シンボルとしての「羊飼い」
Shepherd 羊飼い、牧者
羊飼いは、あらゆる群集を導き保護する者、救済者、である。羊飼いは死者の魂の導者でもあり、そこから死者を支配する神と結びつけられるが、この神は羊飼いの牧杖を持物とする。<善き牧者>は、シュメール、イラン(ゾロアスター教)、ユダヤ、オルフェウス教、ヘルメス思想、ピタゴラス主義、チベット、キリスト教など、多くの伝統文化に見られる。
【古代近東】 植物の神でありまた羊飼いであるタンムズは、群れの保護者である。アミュノスとマゴスは、フェニキア人に牧畜を教えた。
【チベット仏教】ダライ・ラマは、いわば<いと慈悲深き善き牧者>たる観音菩薩の化身といわれる。
【キリスト教】羊飼いは、<善き牧者>キリストとして、キリストの人間性と憐れみの心をあらわし、さらにまた迷える者のとりもどし、を象徴する。
【エジプト】神ラーは「万人の<牧者>」である。エジプト王はその民を導く羊飼いである。
【ギリシア】羊飼いオルフェウスは<善き牧者>で、持物として肩に牡羊あるいは仔山羊を載せている。

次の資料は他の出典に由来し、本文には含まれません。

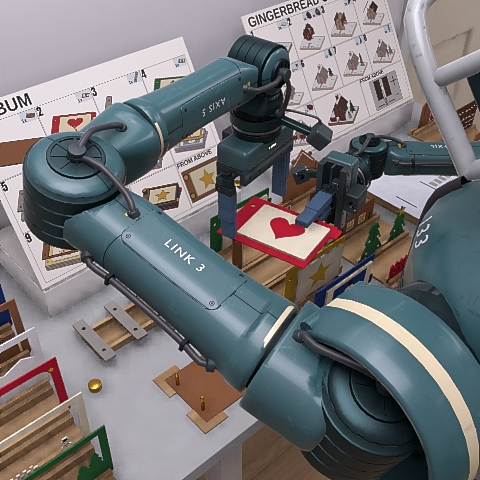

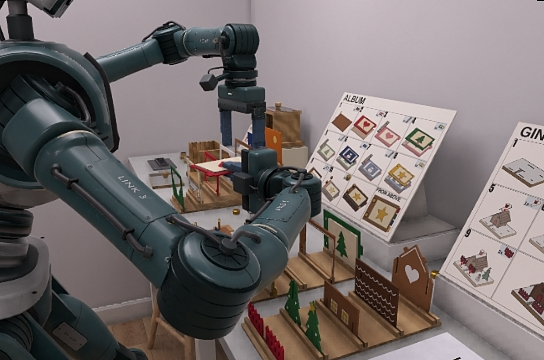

ヘルメス・クリオフォロスすなわち「雄羊を抱く」ヘルメスも、<善き牧者>である。牧神パンは牧夫であり、神ヘルメス/メルクリウスは魂の牧者である。
【ヒンドゥー教】シヴァ神は牧夫であり、神クリシュナは牛飼いや牛の世話をする若い女たちと結びつけられる。
【イラン】<黄金時代>の王イマは、太陽の目をもつ<善き牧者>で、不死の秘密を握っている。
【イスラム】「「神の栄光は羊飼いたちのあいだにある」。
羊を肩にのせた羊飼いの姿がとても気に入ったので、「世界シンボル辞典」で「羊飼い」を引いてみたら、たいへんなことになってしまいました。羊飼いイメージは、世界中に満ち満ちているようです。うう、どこから手をつけたものか。